In a “case of first impression,” U.S. Court of Appeals for the Third Circuit, sitting in Austin, in TCEQ v. Exxon Mobil Corporation, et al., issued an important decision interpreting the scope of the Texas Solid Waste Disposal Act (TSWDA) as it pertains to judicial review of and the burden of proof for certain administrative cleanup orders issued by the Texas Commission on Environmental Quality (TCEQ). In general, relatively few opinions have been issued interpreting the TSWDA, and in particular, Subpart F, which is the Texas counterpart to CERCLA (or Superfund) entitled “Registry and Cleanup of Certain Hazardous Waste Facilities.” Given the significance of this decision, an appeal to the Texas Supreme Court seems likely.
The “Voda Site” is approximately six acres located in Gregg County, Texas that was by Voda Petroleum as an oil-blending and oil-recycling site from 1981 -1991. In 1991, operations ceased and the site was abandoned.

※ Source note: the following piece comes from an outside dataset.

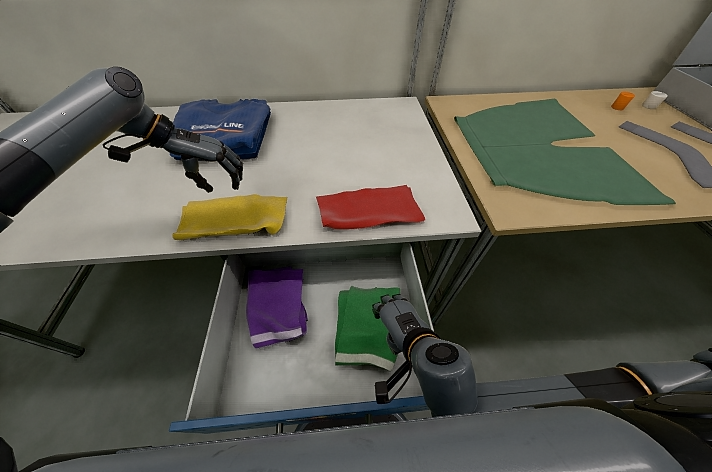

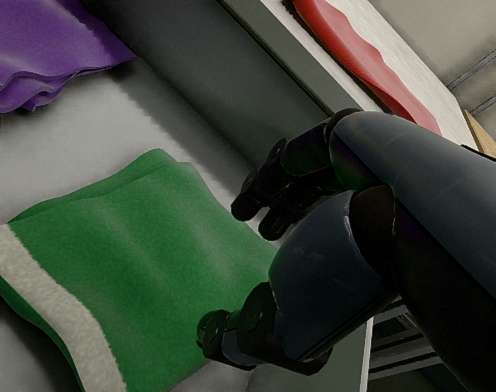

In 1999, EPA referred the site to TCEQ to have it cleaned up pursuant to Texas law, namely the TSWDA. The site was eventually added to the state Superfund Registry, and in 2010, the TCEQ issued a unilateral administrative order related to cleanup of the Voda Petroleum State Superfund Site (Voda Order) to several hundred potentially responsible parties (PRPs), ordering them to conduct remedial cleanup actions under Sections 361.188 and 361.322 of the TSWDA.

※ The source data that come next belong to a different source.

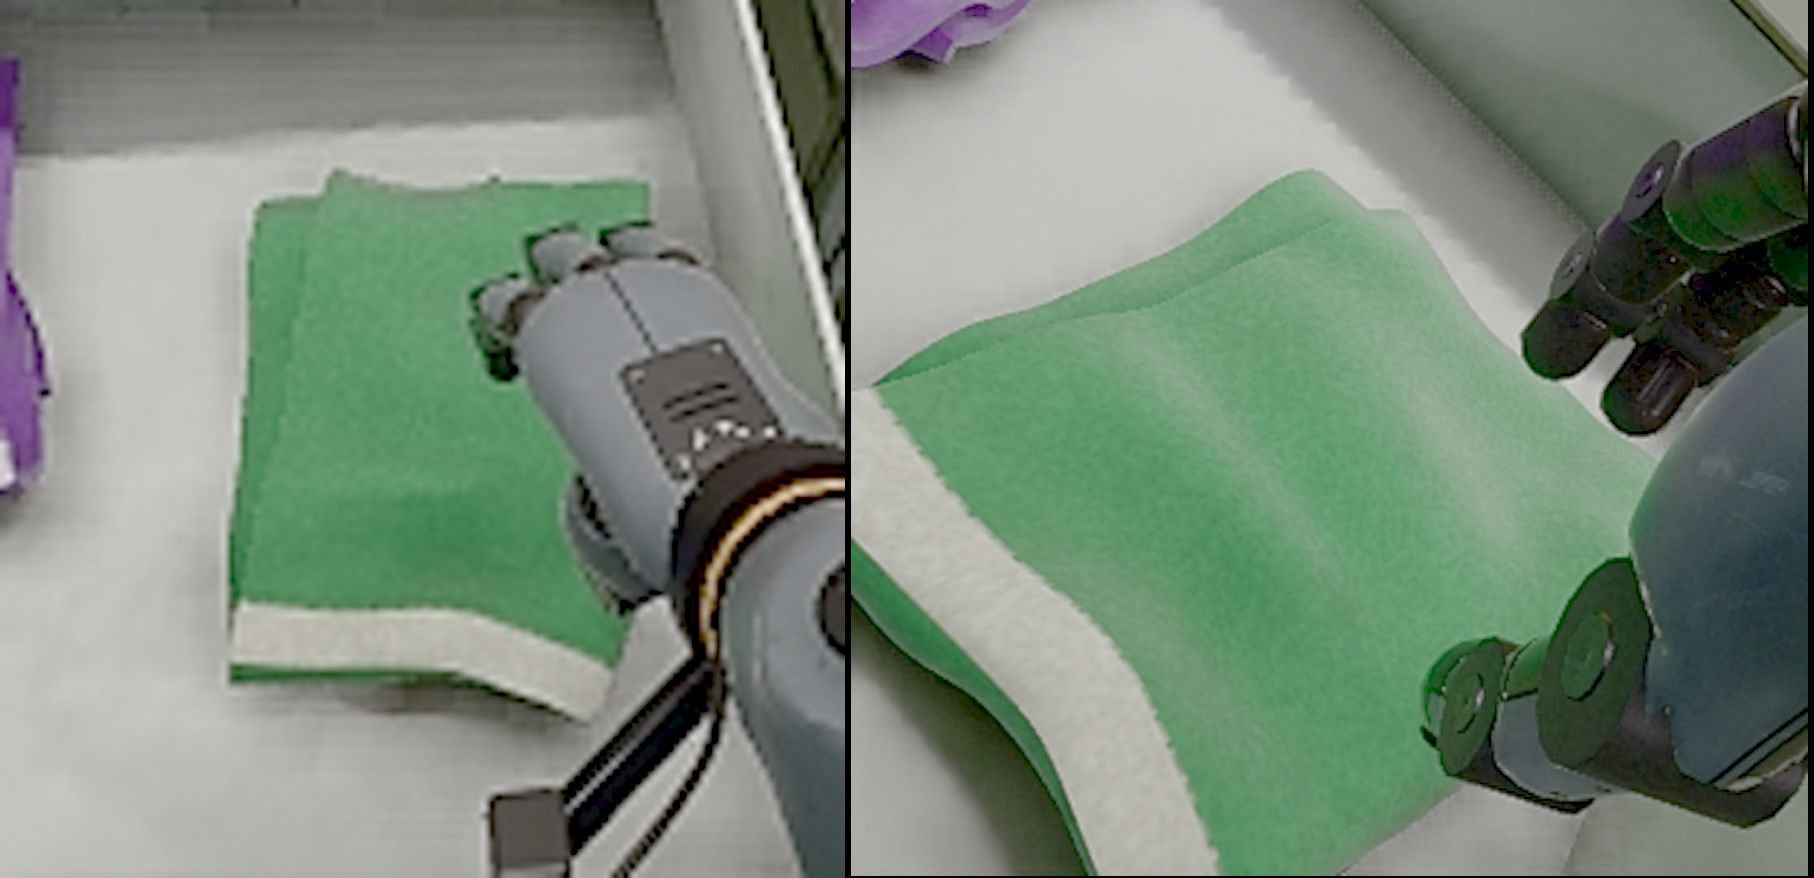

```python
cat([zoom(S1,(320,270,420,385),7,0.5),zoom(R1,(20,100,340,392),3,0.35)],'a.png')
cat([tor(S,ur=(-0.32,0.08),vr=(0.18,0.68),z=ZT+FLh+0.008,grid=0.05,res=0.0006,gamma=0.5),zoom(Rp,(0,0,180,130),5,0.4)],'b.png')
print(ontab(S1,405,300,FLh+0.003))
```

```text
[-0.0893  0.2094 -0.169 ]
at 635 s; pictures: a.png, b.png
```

Exxon Mobil Corporation, ExxonMobil Oil Corporation, Pennzoil-Quaker State Company, and Shell Oil Company filed a lawsuit in the Travis Country District Court challenging the Voda Order and seeking declaratory relief. In response, TCEQ filed a counter petition seeking cost recovery against Exxon, Shell and other PRPs. After a few years dedicated to discovery, TCEQ filed a plea to the jurisdiction arguing that the court had no jurisdiction to hear this case because Texas had not waived sovereign immunity and, even if the court had jurisdiction, contended that the appropriate standard of review was the “substantial evidence test” as applied to the administrative record. The PRPs argued in response that the Voda Order was in fact issued under both Sections 361.182 and 361.272 of the TSWDA, meaning that the proper standard of review was the “preponderance of the evidence test,” a test that would require TCEQ to prove liability under TSWDA, conceivably a much more onerous test for TCEQ to overcome.
The Court of Appeals agreed with the PRPs, holding that in this instance, TCEQ has the burden of proof in seeking to enforce the Voda Order, and that the Texas Legislature waived any defense of sovereign immunity.